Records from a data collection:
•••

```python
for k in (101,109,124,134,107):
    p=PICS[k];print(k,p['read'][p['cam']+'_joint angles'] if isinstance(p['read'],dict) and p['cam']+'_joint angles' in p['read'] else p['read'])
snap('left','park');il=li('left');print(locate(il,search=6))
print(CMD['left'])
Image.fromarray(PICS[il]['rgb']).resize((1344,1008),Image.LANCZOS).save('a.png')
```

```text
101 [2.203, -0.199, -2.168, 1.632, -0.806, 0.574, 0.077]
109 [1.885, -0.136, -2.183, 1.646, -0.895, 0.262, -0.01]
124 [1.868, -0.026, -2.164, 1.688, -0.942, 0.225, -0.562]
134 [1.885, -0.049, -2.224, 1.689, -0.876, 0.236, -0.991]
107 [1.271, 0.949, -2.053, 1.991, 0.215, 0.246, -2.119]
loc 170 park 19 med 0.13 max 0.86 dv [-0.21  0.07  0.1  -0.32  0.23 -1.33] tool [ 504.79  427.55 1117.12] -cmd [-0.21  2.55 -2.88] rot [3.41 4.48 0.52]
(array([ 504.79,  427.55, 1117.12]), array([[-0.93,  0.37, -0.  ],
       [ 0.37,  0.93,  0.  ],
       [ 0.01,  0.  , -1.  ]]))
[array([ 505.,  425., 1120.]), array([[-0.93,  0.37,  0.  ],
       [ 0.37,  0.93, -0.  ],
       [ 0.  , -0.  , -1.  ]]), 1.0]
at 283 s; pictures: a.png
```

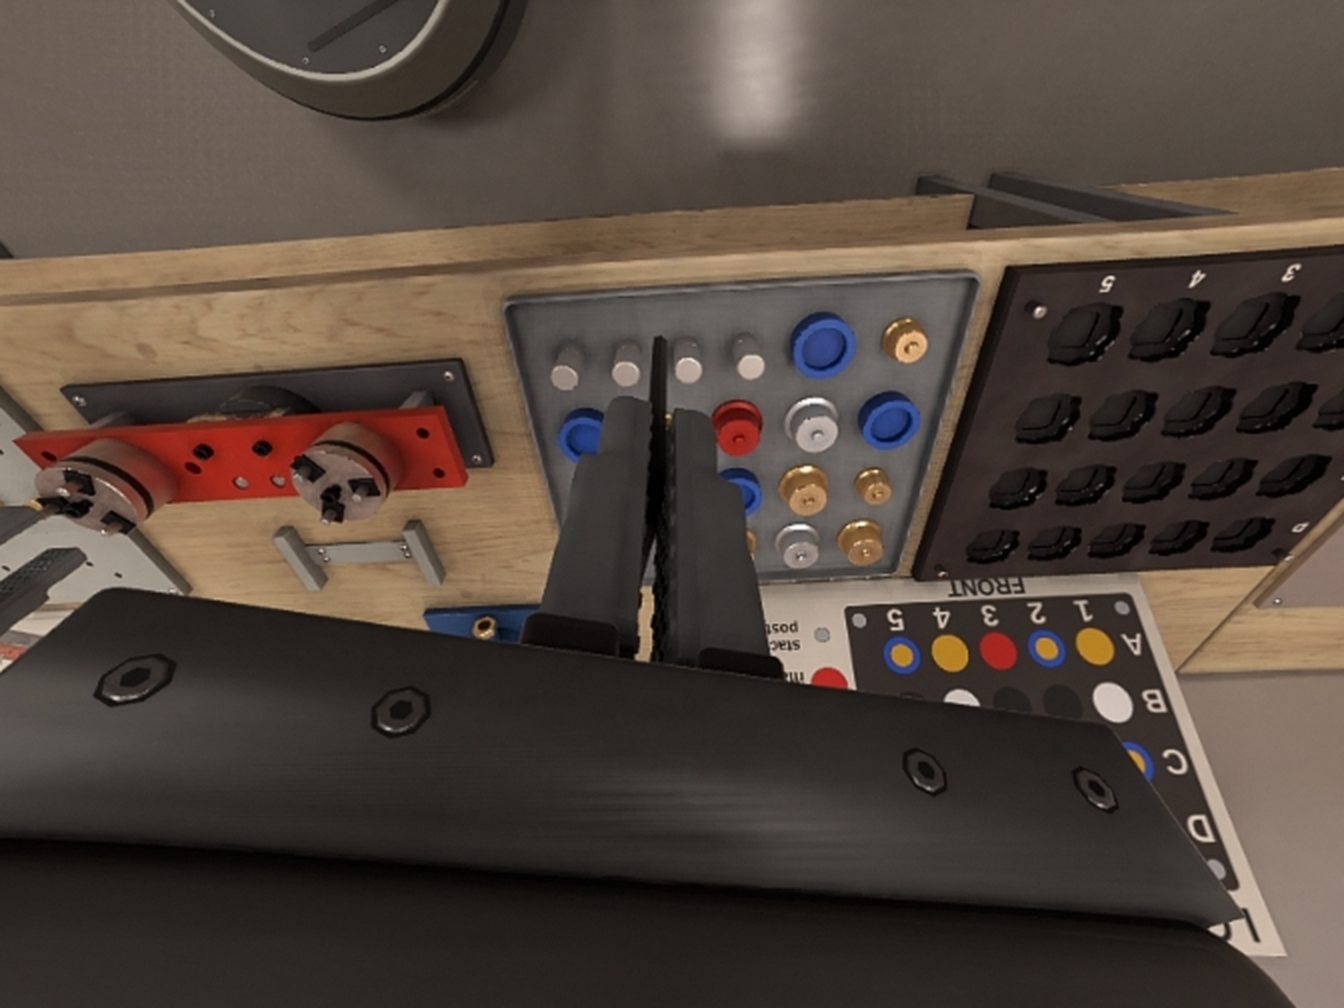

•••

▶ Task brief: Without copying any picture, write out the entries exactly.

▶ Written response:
```python
for k in (101,109,124,134,107):
    p=PICS[k];print(k,p['read'][p['cam']+'_joint angles'] if isinstance(p['read'],dict) and p['cam']+'_joint angles' in p['read'] else p['read'])
snap('left','park');il=li('left');print(locate(il,search=6))
print(CMD['left'])
Image.fromarray(PICS[il]['rgb']).resize((1344,1008),Image.LANCZOS).save('a.png')
```

```text
101 [2.203, -0.199, -2.168, 1.632, -0.806, 0.574, 0.077]
109 [1.885, -0.136, -2.183, 1.646, -0.895, 0.262, -0.01]
124 [1.868, -0.026, -2.164, 1.688, -0.942, 0.225, -0.562]
134 [1.885, -0.049, -2.224, 1.689, -0.876, 0.236, -0.991]
107 [1.271, 0.949, -2.053, 1.991, 0.215, 0.246, -2.119]
loc 170 park 19 med 0.13 max 0.86 dv [-0.21  0.07  0.1  -0.32  0.23 -1.33] tool [ 504.79  427.55 1117.12] -cmd [-0.21  2.55 -2.88] rot [3.41 4.48 0.52]
(array([ 504.79,  427.55, 1117.12]), array([[-0.93,  0.37, -0.  ],
       [ 0.37,  0.93,  0.  ],
       [ 0.01,  0.  , -1.  ]]))
[array([ 505.,  425., 1120.]), array([[-0.93,  0.37,  0.  ],
       [ 0.37,  0.93, -0.  ],
       [ 0.  , -0.  , -1.  ]]), 1.0]
at 283 s; pictures: a.png
```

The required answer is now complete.